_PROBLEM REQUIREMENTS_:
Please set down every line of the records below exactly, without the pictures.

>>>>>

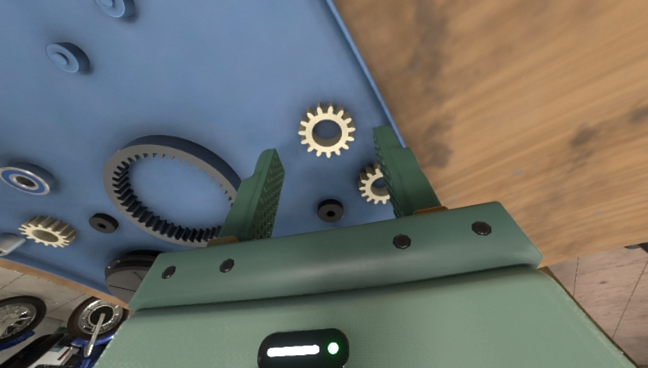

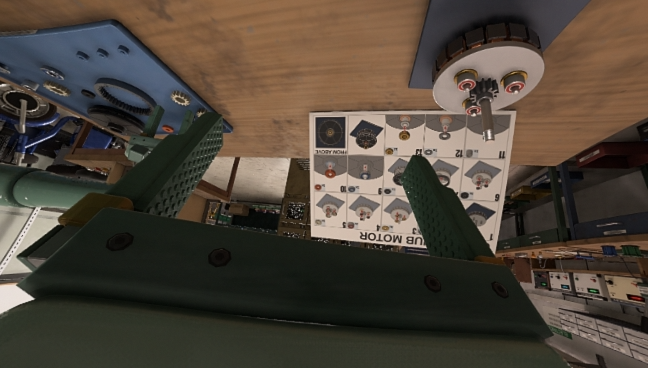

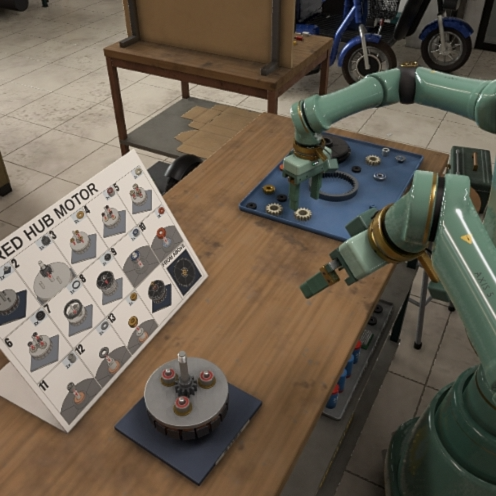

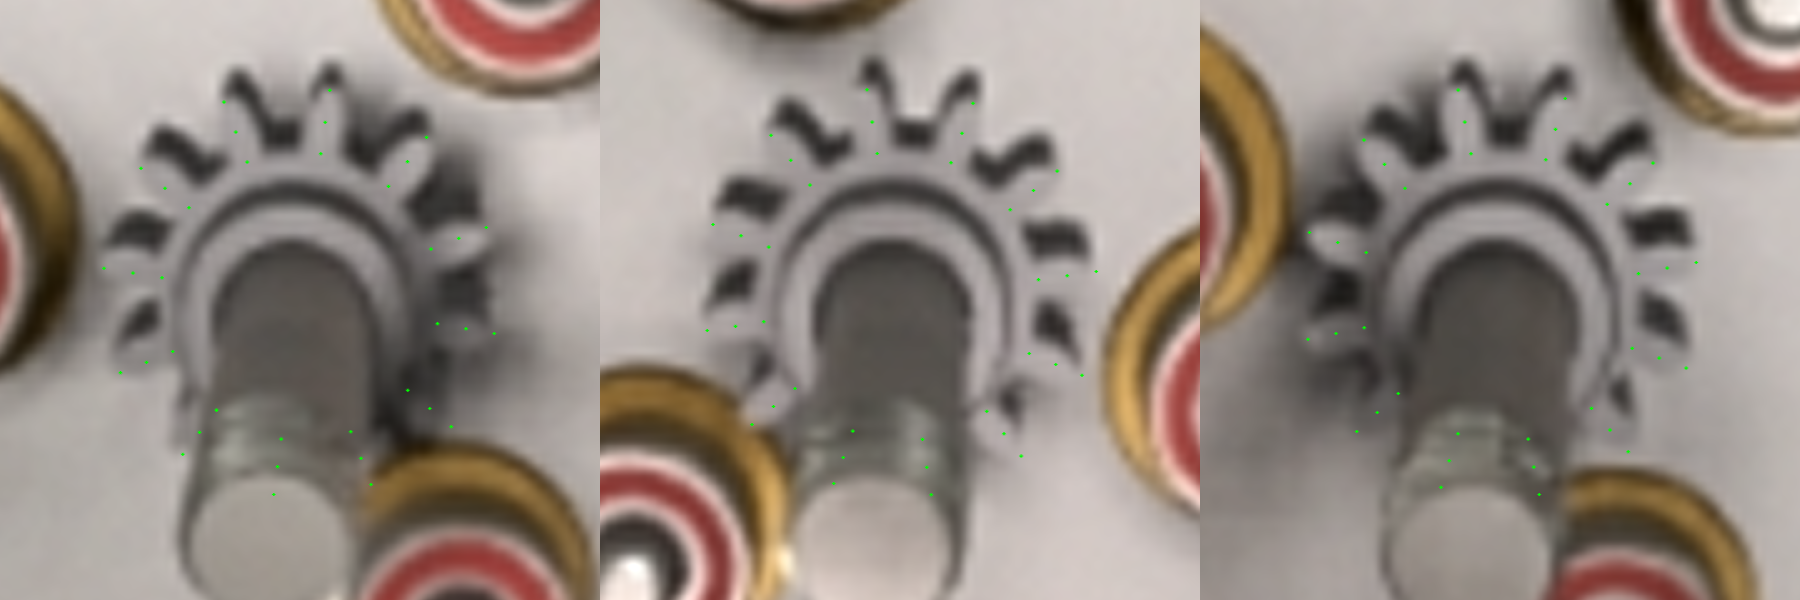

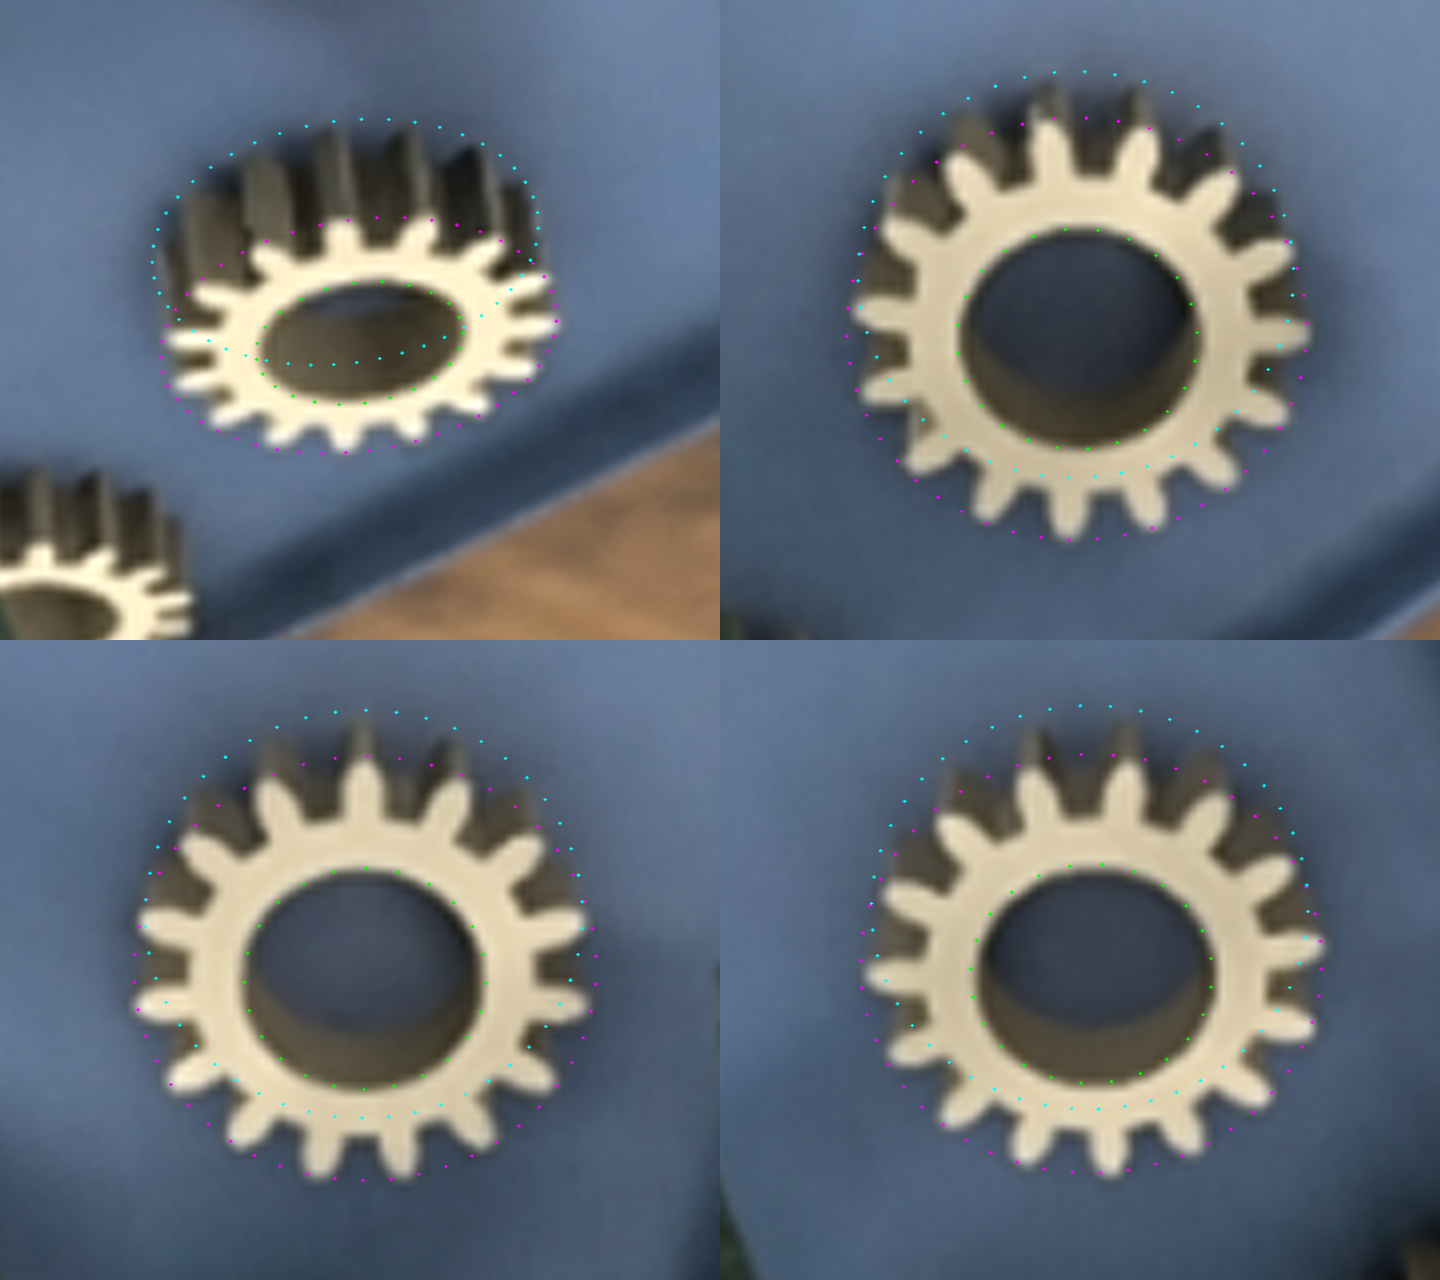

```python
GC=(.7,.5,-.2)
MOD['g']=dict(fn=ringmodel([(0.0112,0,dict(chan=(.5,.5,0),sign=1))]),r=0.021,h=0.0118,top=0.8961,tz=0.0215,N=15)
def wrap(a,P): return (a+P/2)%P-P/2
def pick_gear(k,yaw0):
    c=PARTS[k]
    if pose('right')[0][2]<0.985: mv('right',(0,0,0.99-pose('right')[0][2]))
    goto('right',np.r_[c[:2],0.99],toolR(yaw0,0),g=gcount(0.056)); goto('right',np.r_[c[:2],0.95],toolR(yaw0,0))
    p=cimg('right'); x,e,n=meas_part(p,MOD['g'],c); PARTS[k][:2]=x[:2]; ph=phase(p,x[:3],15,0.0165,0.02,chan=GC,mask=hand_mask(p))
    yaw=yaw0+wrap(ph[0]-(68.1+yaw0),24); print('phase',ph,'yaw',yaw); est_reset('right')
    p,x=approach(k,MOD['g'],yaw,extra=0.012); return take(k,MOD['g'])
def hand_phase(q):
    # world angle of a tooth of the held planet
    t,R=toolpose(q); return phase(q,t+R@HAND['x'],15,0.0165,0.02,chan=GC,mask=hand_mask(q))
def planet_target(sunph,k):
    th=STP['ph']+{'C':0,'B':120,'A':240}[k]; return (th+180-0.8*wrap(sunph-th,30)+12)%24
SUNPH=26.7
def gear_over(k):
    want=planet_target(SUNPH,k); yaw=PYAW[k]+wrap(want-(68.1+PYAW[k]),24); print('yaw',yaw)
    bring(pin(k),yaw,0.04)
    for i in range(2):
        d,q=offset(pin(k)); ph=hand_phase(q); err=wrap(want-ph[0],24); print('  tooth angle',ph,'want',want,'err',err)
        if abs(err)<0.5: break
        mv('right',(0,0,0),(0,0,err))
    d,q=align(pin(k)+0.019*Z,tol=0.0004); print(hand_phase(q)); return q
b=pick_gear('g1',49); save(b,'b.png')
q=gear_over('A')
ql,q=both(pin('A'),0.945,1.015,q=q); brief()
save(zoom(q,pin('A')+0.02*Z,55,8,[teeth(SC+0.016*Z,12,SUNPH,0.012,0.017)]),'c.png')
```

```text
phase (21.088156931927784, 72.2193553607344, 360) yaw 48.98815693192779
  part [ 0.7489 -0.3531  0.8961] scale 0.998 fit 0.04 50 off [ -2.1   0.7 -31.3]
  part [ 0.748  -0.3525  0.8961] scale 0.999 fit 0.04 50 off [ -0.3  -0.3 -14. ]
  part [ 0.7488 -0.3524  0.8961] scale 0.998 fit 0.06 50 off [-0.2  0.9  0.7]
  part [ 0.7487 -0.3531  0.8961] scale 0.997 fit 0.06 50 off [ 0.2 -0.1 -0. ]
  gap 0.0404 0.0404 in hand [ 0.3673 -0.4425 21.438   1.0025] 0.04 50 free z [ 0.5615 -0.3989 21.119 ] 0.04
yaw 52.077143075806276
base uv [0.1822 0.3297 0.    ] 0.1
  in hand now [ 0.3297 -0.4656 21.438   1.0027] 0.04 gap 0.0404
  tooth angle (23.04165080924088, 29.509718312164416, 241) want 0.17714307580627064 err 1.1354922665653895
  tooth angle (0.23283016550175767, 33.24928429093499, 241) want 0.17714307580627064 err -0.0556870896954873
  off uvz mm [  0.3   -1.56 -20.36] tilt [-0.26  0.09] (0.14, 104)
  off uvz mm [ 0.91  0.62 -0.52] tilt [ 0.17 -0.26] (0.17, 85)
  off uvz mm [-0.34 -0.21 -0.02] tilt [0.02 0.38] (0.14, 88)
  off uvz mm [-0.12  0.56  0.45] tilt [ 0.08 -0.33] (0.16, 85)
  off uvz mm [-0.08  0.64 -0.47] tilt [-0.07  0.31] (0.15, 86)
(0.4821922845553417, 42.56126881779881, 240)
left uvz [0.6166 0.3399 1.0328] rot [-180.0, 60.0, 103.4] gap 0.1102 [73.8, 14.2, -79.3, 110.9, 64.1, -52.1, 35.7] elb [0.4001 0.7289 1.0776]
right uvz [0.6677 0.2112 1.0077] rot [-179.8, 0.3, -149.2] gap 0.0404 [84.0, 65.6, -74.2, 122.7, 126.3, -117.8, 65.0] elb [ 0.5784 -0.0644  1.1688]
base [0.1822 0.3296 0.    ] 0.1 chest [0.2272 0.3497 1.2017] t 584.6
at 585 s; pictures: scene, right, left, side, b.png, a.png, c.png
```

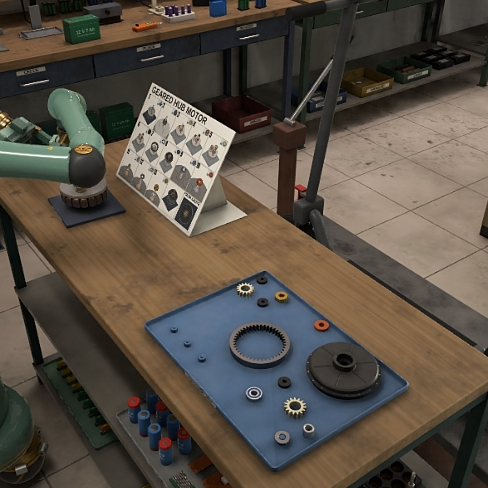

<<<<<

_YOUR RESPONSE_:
```python
GC=(.7,.5,-.2)
MOD['g']=dict(fn=ringmodel([(0.0112,0,dict(chan=(.5,.5,0),sign=1))]),r=0.021,h=0.0118,top=0.8961,tz=0.0215,N=15)
def wrap(a,P): return (a+P/2)%P-P/2
def pick_gear(k,yaw0):
    c=PARTS[k]
    if pose('right')[0][2]<0.985: mv('right',(0,0,0.99-pose('right')[0][2]))
    goto('right',np.r_[c[:2],0.99],toolR(yaw0,0),g=gcount(0.056)); goto('right',np.r_[c[:2],0.95],toolR(yaw0,0))
    p=cimg('right'); x,e,n=meas_part(p,MOD['g'],c); PARTS[k][:2]=x[:2]; ph=phase(p,x[:3],15,0.0165,0.02,chan=GC,mask=hand_mask(p))
    yaw=yaw0+wrap(ph[0]-(68.1+yaw0),24); print('phase',ph,'yaw',yaw); est_reset('right')
    p,x=approach(k,MOD['g'],yaw,extra=0.012); return take(k,MOD['g'])
def hand_phase(q):
    # world angle of a tooth of the held planet
    t,R=toolpose(q); return phase(q,t+R@HAND['x'],15,0.0165,0.02,chan=GC,mask=hand_mask(q))
def planet_target(sunph,k):
    th=STP['ph']+{'C':0,'B':120,'A':240}[k]; return (th+180-0.8*wrap(sunph-th,30)+12)%24
SUNPH=26.7
def gear_over(k):
    want=planet_target(SUNPH,k); yaw=PYAW[k]+wrap(want-(68.1+PYAW[k]),24); print('yaw',yaw)
    bring(pin(k),yaw,0.04)
    for i in range(2):
        d,q=offset(pin(k)); ph=hand_phase(q); err=wrap(want-ph[0],24); print('  tooth angle',ph,'want',want,'err',err)
        if abs(err)<0.5: break
        mv('right',(0,0,0),(0,0,err))
    d,q=align(pin(k)+0.019*Z,tol=0.0004); print(hand_phase(q)); return q
b=pick_gear('g1',49); save(b,'b.png')
q=gear_over('A')
ql,q=both(pin('A'),0.945,1.015,q=q); brief()
save(zoom(q,pin('A')+0.02*Z,55,8,[teeth(SC+0.016*Z,12,SUNPH,0.012,0.017)]),'c.png')
```

```text
phase (21.088156931927784, 72.2193553607344, 360) yaw 48.98815693192779
  part [ 0.7489 -0.3531  0.8961] scale 0.998 fit 0.04 50 off [ -2.1   0.7 -31.3]
  part [ 0.748  -0.3525  0.8961] scale 0.999 fit 0.04 50 off [ -0.3  -0.3 -14. ]
  part [ 0.7488 -0.3524  0.8961] scale 0.998 fit 0.06 50 off [-0.2  0.9  0.7]
  part [ 0.7487 -0.3531  0.8961] scale 0.997 fit 0.06 50 off [ 0.2 -0.1 -0. ]
  gap 0.0404 0.0404 in hand [ 0.3673 -0.4425 21.438   1.0025] 0.04 50 free z [ 0.5615 -0.3989 21.119 ] 0.04
yaw 52.077143075806276
base uv [0.1822 0.3297 0.    ] 0.1
  in hand now [ 0.3297 -0.4656 21.438   1.0027] 0.04 gap 0.0404
  tooth angle (23.04165080924088, 29.509718312164416, 241) want 0.17714307580627064 err 1.1354922665653895
  tooth angle (0.23283016550175767, 33.24928429093499, 241) want 0.17714307580627064 err -0.0556870896954873
  off uvz mm [  0.3   -1.56 -20.36] tilt [-0.26  0.09] (0.14, 104)
  off uvz mm [ 0.91  0.62 -0.52] tilt [ 0.17 -0.26] (0.17, 85)
  off uvz mm [-0.34 -0.21 -0.02] tilt [0.02 0.38] (0.14, 88)
  off uvz mm [-0.12  0.56  0.45] tilt [ 0.08 -0.33] (0.16, 85)
  off uvz mm [-0.08  0.64 -0.47] tilt [-0.07  0.31] (0.15, 86)
(0.4821922845553417, 42.56126881779881, 240)
left uvz [0.6166 0.3399 1.0328] rot [-180.0, 60.0, 103.4] gap 0.1102 [73.8, 14.2, -79.3, 110.9, 64.1, -52.1, 35.7] elb [0.4001 0.7289 1.0776]
right uvz [0.6677 0.2112 1.0077] rot [-179.8, 0.3, -149.2] gap 0.0404 [84.0, 65.6, -74.2, 122.7, 126.3, -117.8, 65.0] elb [ 0.5784 -0.0644  1.1688]
base [0.1822 0.3296 0.    ] 0.1 chest [0.2272 0.3497 1.2017] t 584.6
at 585 s; pictures: scene, right, left, side, b.png, a.png, c.png
```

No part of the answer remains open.